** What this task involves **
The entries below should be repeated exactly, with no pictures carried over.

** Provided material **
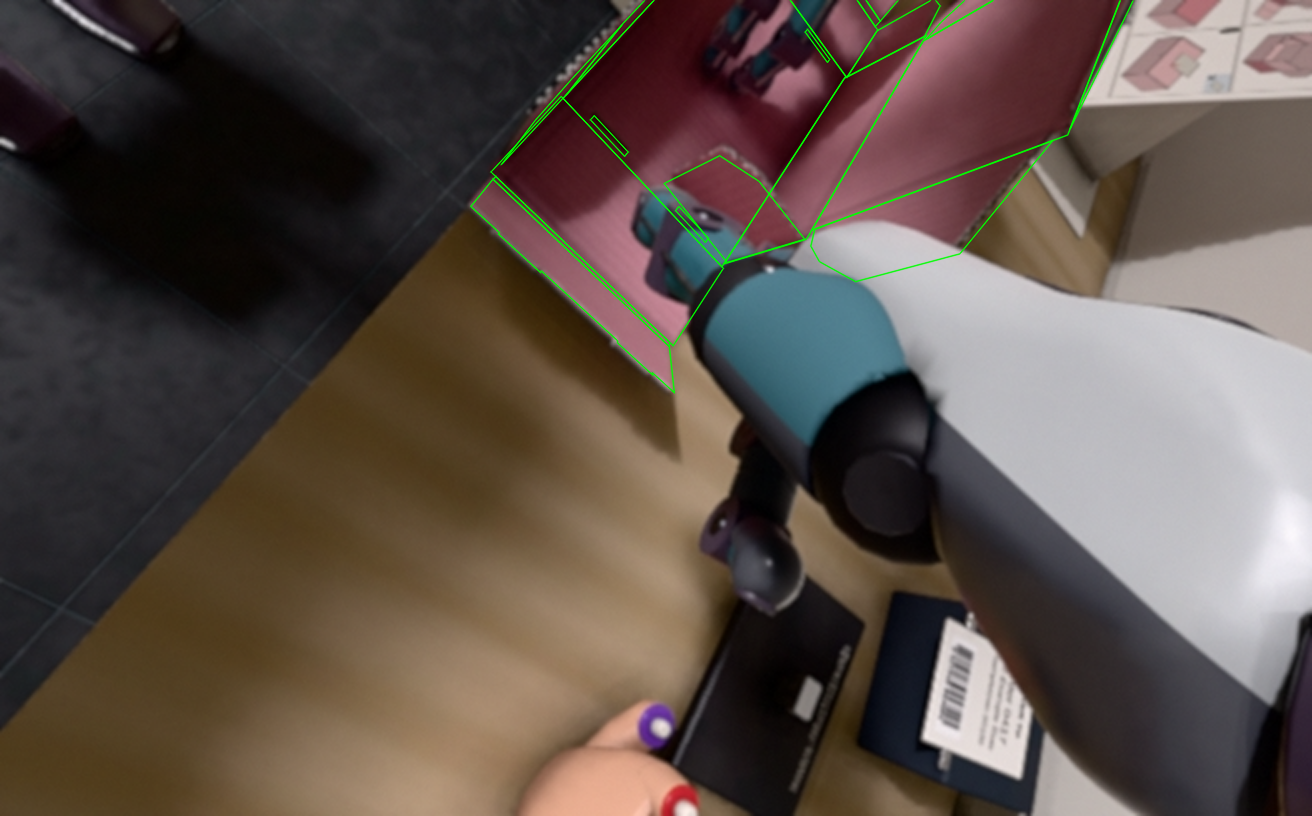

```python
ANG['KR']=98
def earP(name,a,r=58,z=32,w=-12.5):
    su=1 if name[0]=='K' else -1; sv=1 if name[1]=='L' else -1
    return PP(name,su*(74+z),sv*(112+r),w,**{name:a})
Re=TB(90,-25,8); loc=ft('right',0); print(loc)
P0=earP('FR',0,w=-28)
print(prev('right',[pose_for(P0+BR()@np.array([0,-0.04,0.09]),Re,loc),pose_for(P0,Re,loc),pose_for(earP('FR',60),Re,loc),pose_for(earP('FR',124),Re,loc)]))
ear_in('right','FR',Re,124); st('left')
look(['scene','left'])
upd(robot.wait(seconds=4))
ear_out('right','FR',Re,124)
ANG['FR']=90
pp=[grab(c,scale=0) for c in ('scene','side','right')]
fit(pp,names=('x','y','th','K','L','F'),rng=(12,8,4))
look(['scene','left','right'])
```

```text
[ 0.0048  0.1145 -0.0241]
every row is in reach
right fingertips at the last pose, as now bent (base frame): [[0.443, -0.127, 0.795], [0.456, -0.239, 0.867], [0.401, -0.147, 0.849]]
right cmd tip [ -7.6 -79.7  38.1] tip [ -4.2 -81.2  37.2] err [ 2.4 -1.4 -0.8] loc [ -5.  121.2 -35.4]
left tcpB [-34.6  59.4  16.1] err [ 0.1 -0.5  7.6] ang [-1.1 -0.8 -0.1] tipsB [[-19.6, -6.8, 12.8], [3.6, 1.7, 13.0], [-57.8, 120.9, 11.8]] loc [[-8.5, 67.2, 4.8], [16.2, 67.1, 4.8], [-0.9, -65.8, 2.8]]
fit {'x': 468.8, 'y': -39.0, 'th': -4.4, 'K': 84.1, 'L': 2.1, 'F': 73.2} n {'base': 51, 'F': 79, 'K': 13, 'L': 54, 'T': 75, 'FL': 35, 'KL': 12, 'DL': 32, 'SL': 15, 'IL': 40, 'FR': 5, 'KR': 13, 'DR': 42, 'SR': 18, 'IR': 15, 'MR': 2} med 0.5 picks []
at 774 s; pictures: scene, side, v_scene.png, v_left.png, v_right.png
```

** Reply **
```python
ANG['KR']=98
def earP(name,a,r=58,z=32,w=-12.5):
    su=1 if name[0]=='K' else -1; sv=1 if name[1]=='L' else -1
    return PP(name,su*(74+z),sv*(112+r),w,**{name:a})
Re=TB(90,-25,8); loc=ft('right',0); print(loc)
P0=earP('FR',0,w=-28)
print(prev('right',[pose_for(P0+BR()@np.array([0,-0.04,0.09]),Re,loc),pose_for(P0,Re,loc),pose_for(earP('FR',60),Re,loc),pose_for(earP('FR',124),Re,loc)]))
ear_in('right','FR',Re,124); st('left')
look(['scene','left'])
upd(robot.wait(seconds=4))
ear_out('right','FR',Re,124)
ANG['FR']=90
pp=[grab(c,scale=0) for c in ('scene','side','right')]
fit(pp,names=('x','y','th','K','L','F'),rng=(12,8,4))
look(['scene','left','right'])
```

```text
[ 0.0048  0.1145 -0.0241]
every row is in reach
right fingertips at the last pose, as now bent (base frame): [[0.443, -0.127, 0.795], [0.456, -0.239, 0.867], [0.401, -0.147, 0.849]]
right cmd tip [ -7.6 -79.7  38.1] tip [ -4.2 -81.2  37.2] err [ 2.4 -1.4 -0.8] loc [ -5.  121.2 -35.4]
left tcpB [-34.6  59.4  16.1] err [ 0.1 -0.5  7.6] ang [-1.1 -0.8 -0.1] tipsB [[-19.6, -6.8, 12.8], [3.6, 1.7, 13.0], [-57.8, 120.9, 11.8]] loc [[-8.5, 67.2, 4.8], [16.2, 67.1, 4.8], [-0.9, -65.8, 2.8]]
fit {'x': 468.8, 'y': -39.0, 'th': -4.4, 'K': 84.1, 'L': 2.1, 'F': 73.2} n {'base': 51, 'F': 79, 'K': 13, 'L': 54, 'T': 75, 'FL': 35, 'KL': 12, 'DL': 32, 'SL': 15, 'IL': 40, 'FR': 5, 'KR': 13, 'DR': 42, 'SR': 18, 'IR': 15, 'MR': 2} med 0.5 picks []
at 774 s; pictures: scene, side, v_scene.png, v_left.png, v_right.png
```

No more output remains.